山区河流航道整治线宽度的确定及稳定性分析
发布时间:2018-09-01 06:56
【摘要】:整治线宽度是浅滩整治工程设计中的重要参数,它决定了整治河段的断面形态,直接影响到整治工程的质量和工程量。枢纽的兴建拦截了上游大量来沙,加之对径流过程的调节,改变了枢纽下游河流的水沙条件,破坏了枢纽下游河流的平衡状态,触发其再造床过程,给枢纽下游河流功能的发挥带来了一定的影响。在长期的低含沙水流作用下,河床将发生不同程度的冲刷下切或河岸展宽以及河型转化等现象,从而影响河道的水流条件,进而影响到航运、防洪、取水和生态等多方面的人类活动。
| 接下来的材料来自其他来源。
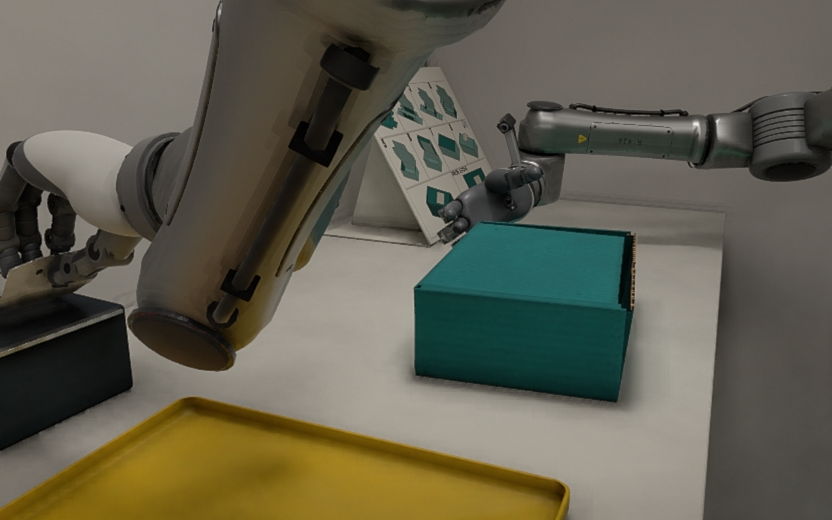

因此,只有在对河流水沙输移规律及其河床演变特性深入了解的基础上,才能进一步完善适用于枢纽坝下不同浅滩、不同冲淤规律的航道整治线宽度公式,规划治理出朝良性循环方向发展的优良航道。 本文主要针对枢纽坝下浅滩河段整治的特点,采用理论分析结合数值模拟等方法,取得了以下成果: (1)简单分析了枢纽运行之后,水沙条件及河床演变规律的改变与航道整治设计之间的关系,回顾了航道整治线宽度确定方法、水流挟沙力、河道阻力规律、泥沙输移规律及泥沙数学模型的研究现状,突出了整治线宽度的确定方法是解决水沙条件变化后枢纽坝下河段浅段整治的关键所在。 (2)考虑到来水来沙条件中泥沙粒径的影响,引入中值粒径,结合平滩河宽、平均水深、平均流速以及河床比降等因素提出了坝下河段航道整治线宽度确定的改进方法,并采用国内外多条河流的野外实测资料,确定了该整治线宽度公式的参数,,验证了其精度高于流量-比降公式及水力学公式。 (3)以白石窑枢纽坝下河段的航道整治工程为依据,采用本文推导的整治线宽度公式确定了该研究河段的整治参数。在此基础上拟定了整治方案,建立了枢纽坝下河段平面二维水沙数学模型,对工程前后航道的稳定性进行了对比分析,结果表明研究河段枯水期水位降落明显,流速略有增加,有利于减少泥沙淤积,维持挖槽稳定。 (4)采用少水年、中水年及丰水年三个典型年的水沙资料对此河段的泥沙冲淤变化规律进行研究,结果表明该河段总体输沙能力有限,枢纽坝下~观音岩河段冲刷较为严重,观音岩以下河段受飞来峡水库回水影响,流速减缓,输沙能力减弱,河床以淤积为主,且呈累积性淤积态势。最后,通过数学模型与物理模型试验结果的对比分析,发现各浅滩的淤积量、浅滩长度及最小航宽相差不大,进一步说明了本文提出的整治线宽度改进方法具有较好的可行性,能为工程提供参考。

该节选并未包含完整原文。